Today, I came to them again, and I needed to just say the things that I’d been afraid to say – I hate hurting people’s feelings (I’m empathic: it just hurts me right back). At the onset, I could see defensiveness in every line of their face and body. I called attention to it, and I said, “I can see that you’re defensive right now. We’re just going to talk. I am not angry, and I am going to work very hard not to get angry.” Calling it out like that seemed to help a little bit.
And I realized something important. I was able to leave emotion outside the door. I was able to be calm and to articulate what I needed to. I was able to honor them and their need to respond in whatever way that they needed to. And, we still did not come to resolution. It seems we are at an impasse. I see green, they see purple – and we’re both looking at the same vista.
It’s frustrating. But a part of me feels very, very clear – a part of me knows that I do need to keep affirming that it is green, because that is my truth, that’s what I see. A part of me knows that if I back down this time, I will betray myself knowingly and without any excuse other than to make the other person comfortable – and this is hard, because I’ve spent the better part of my life attempting to make others comfortable. It’s instinctive.
Part of that realization was that I’m no longer willing to ensure their comfort at the expense of my own. I’m still a big fan of finding the middle ground, and of compromise…I’ve just been able to see the line where bending becomes enabling a little bit more clearly.

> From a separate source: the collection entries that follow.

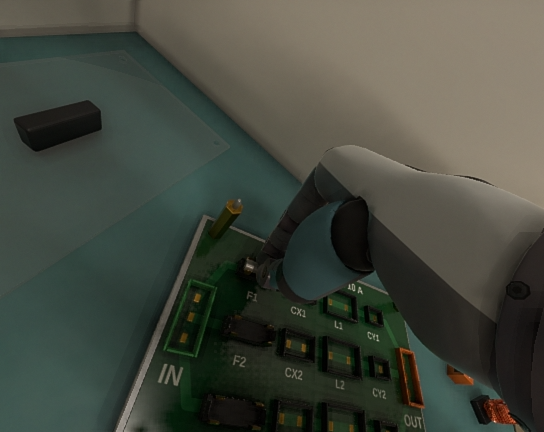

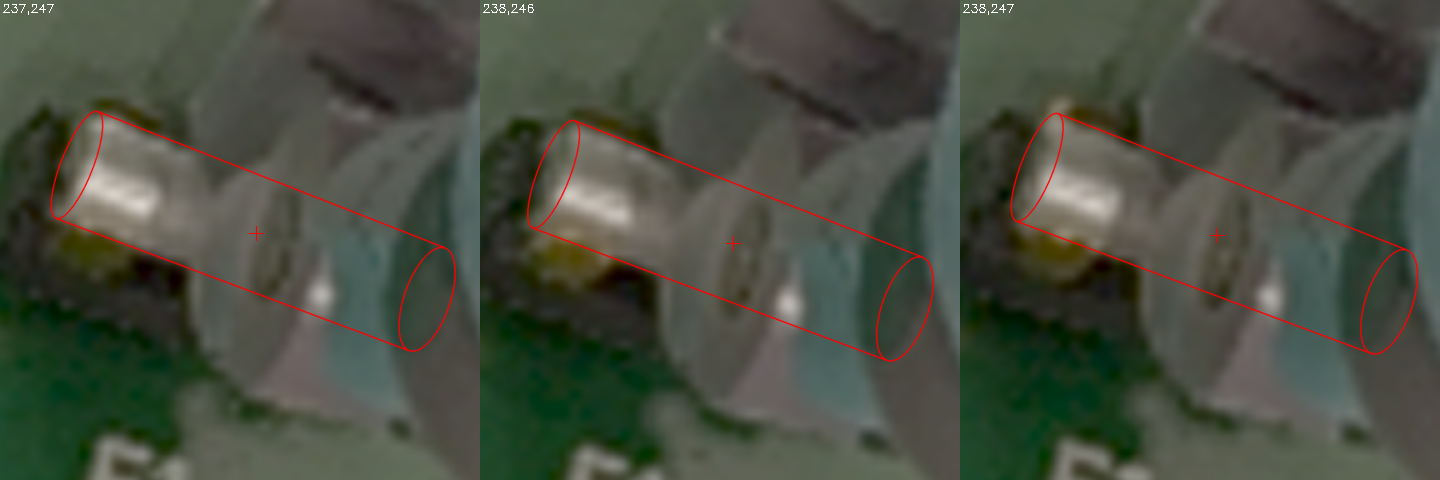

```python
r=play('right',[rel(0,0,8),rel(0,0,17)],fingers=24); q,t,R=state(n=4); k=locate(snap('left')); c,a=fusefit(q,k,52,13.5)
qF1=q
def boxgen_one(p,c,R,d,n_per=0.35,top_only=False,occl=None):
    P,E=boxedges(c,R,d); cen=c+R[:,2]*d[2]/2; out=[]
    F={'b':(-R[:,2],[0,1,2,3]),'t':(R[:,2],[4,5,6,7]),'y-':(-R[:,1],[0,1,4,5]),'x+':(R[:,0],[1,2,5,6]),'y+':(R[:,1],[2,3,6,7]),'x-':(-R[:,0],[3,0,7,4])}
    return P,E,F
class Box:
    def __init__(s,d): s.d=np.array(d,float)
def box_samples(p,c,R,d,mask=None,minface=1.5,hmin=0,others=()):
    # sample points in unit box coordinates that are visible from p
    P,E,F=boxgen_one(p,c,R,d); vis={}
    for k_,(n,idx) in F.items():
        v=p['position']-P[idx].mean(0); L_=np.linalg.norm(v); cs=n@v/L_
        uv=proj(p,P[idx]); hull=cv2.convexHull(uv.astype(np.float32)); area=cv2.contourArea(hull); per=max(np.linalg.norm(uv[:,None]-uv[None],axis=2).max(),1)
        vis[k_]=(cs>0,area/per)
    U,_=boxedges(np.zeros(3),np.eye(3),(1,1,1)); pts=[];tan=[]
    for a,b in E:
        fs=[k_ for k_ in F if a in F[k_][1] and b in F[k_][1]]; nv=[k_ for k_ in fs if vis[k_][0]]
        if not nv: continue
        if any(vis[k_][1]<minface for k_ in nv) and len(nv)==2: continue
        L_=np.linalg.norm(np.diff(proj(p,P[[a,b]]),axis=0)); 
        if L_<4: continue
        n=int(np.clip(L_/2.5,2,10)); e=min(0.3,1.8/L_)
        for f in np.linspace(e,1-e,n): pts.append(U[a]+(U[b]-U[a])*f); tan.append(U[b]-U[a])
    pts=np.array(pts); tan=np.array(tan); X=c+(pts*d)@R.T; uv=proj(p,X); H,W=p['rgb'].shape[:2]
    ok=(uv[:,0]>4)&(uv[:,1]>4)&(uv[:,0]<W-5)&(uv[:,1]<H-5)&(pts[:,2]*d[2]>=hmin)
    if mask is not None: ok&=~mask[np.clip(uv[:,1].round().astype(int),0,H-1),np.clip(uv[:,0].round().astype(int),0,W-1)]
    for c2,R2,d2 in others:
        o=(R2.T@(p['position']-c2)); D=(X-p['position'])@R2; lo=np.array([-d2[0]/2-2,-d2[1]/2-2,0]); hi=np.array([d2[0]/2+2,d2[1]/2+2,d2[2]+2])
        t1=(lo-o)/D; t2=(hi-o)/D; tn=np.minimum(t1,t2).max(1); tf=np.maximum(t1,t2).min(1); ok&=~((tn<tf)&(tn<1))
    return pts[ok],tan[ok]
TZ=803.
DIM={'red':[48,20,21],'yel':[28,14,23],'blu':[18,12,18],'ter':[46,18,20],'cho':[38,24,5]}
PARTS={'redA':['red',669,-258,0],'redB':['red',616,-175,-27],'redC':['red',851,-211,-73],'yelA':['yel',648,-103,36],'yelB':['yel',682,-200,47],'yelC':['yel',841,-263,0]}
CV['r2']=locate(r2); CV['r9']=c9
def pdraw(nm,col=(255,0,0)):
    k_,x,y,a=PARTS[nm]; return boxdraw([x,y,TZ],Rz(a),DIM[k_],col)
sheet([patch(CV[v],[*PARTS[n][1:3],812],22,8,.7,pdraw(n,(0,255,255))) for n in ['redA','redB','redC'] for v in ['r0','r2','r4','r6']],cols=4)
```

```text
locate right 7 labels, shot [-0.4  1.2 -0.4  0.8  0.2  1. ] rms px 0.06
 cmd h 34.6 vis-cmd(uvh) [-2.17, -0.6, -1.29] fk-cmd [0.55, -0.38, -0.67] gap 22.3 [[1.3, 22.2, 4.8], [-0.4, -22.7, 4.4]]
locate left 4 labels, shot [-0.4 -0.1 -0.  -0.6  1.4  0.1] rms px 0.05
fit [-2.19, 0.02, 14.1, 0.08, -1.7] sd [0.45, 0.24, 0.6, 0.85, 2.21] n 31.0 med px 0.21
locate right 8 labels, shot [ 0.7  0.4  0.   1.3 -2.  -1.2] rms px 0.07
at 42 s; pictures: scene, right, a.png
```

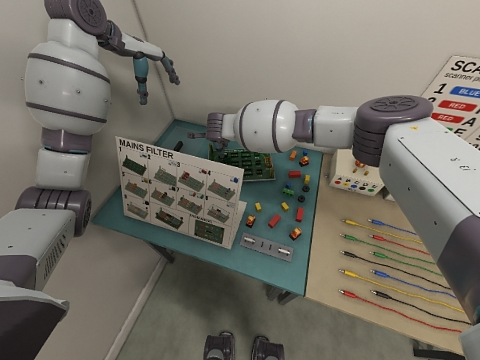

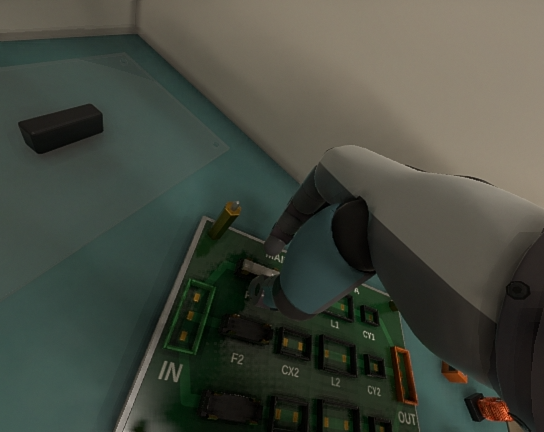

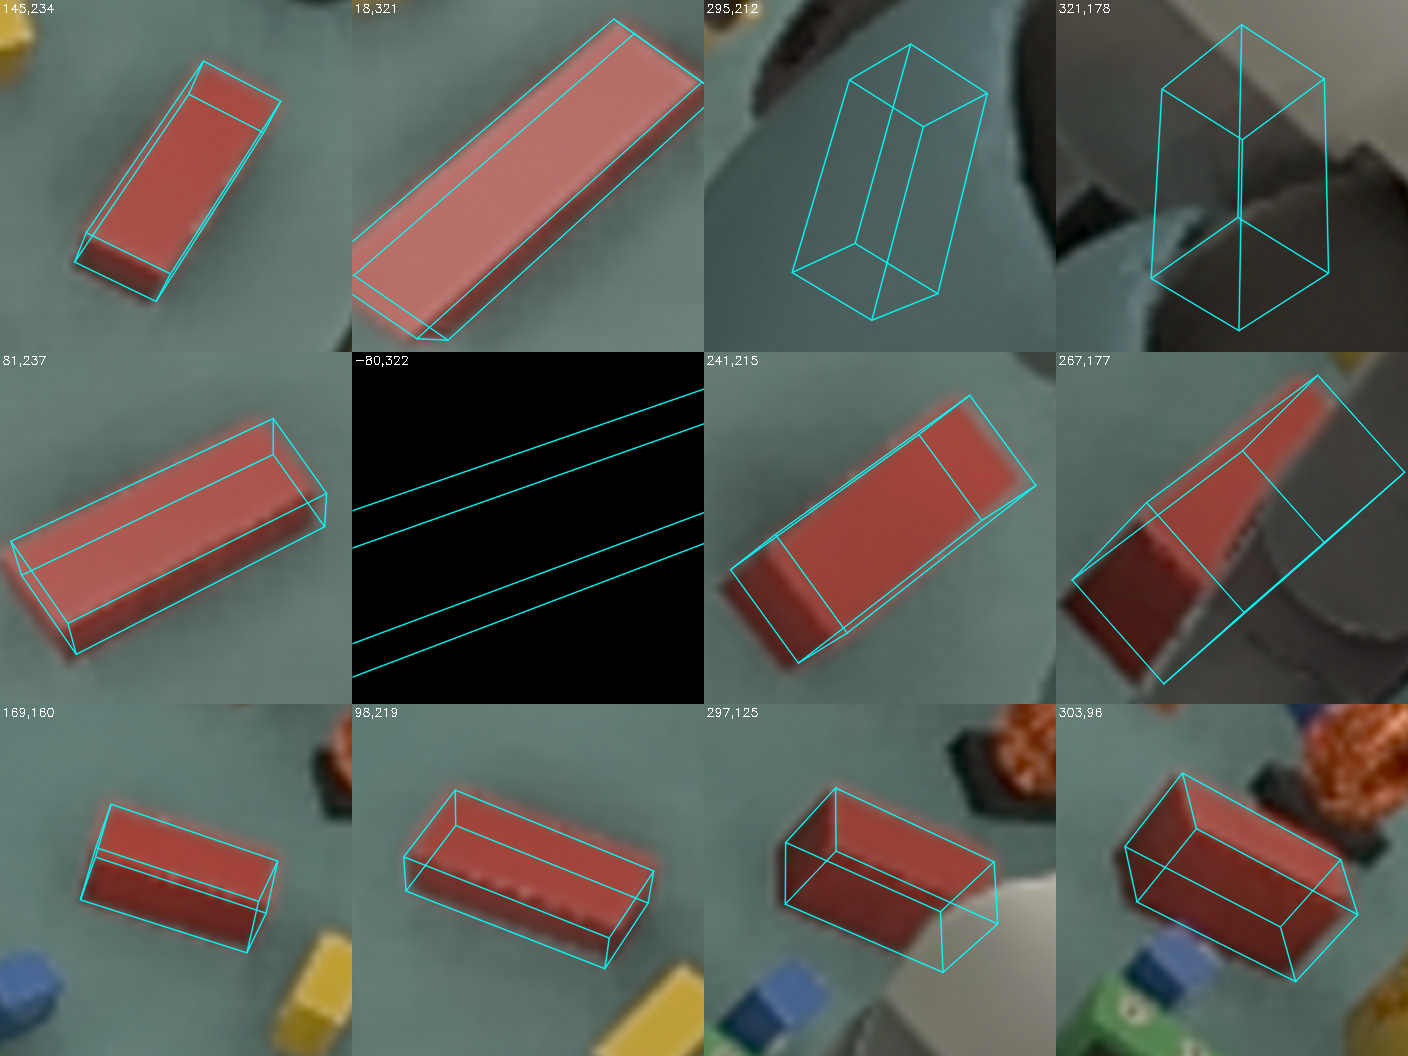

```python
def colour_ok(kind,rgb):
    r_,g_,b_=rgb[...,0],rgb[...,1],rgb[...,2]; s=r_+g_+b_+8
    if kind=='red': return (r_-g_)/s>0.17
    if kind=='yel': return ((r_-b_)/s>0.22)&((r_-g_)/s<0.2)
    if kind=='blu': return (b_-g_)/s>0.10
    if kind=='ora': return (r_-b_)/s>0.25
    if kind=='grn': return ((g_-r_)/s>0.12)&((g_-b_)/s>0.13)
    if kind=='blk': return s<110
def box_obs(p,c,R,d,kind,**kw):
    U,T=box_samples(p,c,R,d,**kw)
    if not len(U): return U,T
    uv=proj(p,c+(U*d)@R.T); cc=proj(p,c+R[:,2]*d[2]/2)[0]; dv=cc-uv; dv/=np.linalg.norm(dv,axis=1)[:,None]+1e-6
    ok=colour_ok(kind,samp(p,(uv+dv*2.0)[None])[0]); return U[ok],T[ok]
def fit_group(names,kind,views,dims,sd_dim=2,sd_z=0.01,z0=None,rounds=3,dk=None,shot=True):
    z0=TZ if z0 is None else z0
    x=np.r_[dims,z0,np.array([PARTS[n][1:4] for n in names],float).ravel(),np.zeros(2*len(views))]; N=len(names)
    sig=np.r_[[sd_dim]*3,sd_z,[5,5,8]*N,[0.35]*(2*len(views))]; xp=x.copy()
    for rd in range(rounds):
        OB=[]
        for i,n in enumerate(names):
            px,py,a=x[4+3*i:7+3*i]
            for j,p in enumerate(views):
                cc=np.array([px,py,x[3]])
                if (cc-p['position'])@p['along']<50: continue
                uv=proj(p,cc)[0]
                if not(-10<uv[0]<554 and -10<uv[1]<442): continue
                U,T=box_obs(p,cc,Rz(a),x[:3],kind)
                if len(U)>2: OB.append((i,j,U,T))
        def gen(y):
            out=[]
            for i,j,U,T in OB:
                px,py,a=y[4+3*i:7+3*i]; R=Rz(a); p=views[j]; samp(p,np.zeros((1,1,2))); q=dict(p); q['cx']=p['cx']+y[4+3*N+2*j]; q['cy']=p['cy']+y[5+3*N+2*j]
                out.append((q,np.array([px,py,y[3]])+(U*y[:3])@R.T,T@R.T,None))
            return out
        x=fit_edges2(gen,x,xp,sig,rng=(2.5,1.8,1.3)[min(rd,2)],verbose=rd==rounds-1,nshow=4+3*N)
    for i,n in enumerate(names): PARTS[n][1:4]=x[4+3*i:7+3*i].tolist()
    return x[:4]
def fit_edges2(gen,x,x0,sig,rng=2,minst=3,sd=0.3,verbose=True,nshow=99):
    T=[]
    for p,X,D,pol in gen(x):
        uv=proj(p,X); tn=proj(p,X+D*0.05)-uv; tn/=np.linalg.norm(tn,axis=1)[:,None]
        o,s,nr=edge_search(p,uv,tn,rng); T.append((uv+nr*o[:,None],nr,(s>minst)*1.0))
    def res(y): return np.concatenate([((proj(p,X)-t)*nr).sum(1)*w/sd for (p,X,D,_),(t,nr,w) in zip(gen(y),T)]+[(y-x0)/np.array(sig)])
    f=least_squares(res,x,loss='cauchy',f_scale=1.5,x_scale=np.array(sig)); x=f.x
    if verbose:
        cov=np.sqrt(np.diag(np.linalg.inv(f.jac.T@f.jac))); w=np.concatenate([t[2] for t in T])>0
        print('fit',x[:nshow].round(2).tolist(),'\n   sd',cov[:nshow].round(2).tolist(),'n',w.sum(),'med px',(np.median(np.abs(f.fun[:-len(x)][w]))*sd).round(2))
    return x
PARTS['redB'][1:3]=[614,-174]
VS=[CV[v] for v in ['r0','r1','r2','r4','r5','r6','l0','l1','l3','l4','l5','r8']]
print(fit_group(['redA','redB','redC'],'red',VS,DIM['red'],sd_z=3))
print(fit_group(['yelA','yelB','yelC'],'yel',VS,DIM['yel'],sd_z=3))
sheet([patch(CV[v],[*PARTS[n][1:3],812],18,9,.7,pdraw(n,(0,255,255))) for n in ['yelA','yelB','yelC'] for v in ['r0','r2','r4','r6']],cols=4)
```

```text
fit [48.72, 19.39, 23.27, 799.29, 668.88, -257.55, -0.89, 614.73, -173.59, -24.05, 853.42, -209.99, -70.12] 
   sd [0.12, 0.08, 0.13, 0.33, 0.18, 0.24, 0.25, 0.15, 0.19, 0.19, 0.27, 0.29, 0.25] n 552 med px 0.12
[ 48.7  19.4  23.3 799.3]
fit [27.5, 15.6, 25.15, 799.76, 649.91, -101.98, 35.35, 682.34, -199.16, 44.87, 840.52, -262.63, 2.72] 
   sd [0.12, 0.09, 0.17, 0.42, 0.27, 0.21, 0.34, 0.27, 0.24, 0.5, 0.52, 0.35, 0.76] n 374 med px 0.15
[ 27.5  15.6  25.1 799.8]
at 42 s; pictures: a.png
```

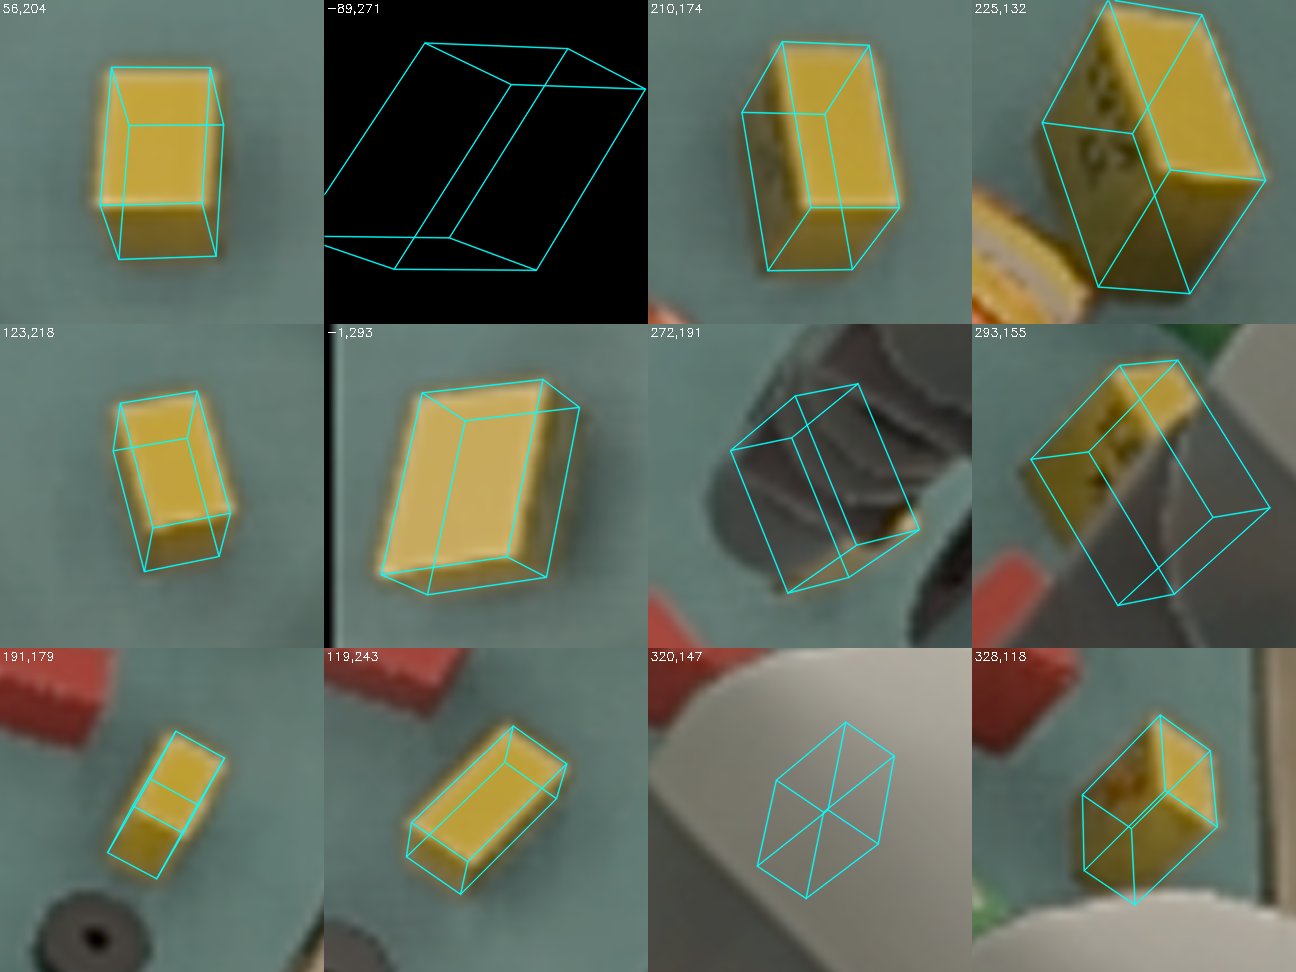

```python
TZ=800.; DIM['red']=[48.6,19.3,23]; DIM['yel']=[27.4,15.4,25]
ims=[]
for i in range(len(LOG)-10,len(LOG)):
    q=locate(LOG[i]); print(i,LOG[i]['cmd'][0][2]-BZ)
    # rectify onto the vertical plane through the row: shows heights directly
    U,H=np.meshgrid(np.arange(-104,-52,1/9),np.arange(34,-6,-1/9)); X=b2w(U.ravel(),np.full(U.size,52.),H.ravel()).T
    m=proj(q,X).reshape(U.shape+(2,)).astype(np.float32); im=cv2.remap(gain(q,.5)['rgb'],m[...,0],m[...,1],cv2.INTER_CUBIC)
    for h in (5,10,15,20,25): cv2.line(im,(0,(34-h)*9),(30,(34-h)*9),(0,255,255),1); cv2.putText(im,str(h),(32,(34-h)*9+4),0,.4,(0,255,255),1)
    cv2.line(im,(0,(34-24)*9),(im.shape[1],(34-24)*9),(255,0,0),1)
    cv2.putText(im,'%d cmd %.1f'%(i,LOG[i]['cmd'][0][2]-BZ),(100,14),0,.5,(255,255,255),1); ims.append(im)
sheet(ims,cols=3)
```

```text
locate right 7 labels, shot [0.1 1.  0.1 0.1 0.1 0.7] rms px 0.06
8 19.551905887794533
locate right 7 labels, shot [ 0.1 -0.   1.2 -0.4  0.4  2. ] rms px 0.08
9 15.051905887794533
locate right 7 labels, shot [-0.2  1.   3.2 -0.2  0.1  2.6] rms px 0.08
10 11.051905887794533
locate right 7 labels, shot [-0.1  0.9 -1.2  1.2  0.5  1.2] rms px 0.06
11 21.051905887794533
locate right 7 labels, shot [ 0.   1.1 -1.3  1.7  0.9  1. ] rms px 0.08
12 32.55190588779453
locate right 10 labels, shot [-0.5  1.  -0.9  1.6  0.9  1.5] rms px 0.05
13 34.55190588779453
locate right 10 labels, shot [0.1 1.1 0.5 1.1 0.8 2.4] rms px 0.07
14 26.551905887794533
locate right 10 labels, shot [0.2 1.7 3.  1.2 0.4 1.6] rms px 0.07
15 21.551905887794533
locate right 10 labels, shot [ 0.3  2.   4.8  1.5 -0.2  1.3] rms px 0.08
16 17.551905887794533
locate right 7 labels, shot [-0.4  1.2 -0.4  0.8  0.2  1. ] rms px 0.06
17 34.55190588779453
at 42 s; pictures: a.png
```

So, I’m trying hard not to look at this impasse as something to be gotten through. I’m trying to see it as something that is a part of our lives in the now, and that I should appreciate because it is teaching me some pretty important lessons…even if they are uncomfortable ones.
I’ve been reading Pema Chodron on and off the past few months, and it’s helped. She talks about how we human beings have a very low threshold for discomfort, and that we allow ourselves to follow the impulse to get away from whatever’s causing us that discomfort. This time, I am trying to be IN the discomfort – and I’m trying to use it. I want to see where it will lead me, because I know that this situation cannot remain unresolved, and running away will solve nothing. There is no true escape, only delay.
I don’t want to push things off anymore. I want to follow this rabbit hole to see where it leads. Even if I get a little battered on the way. Wish me luck.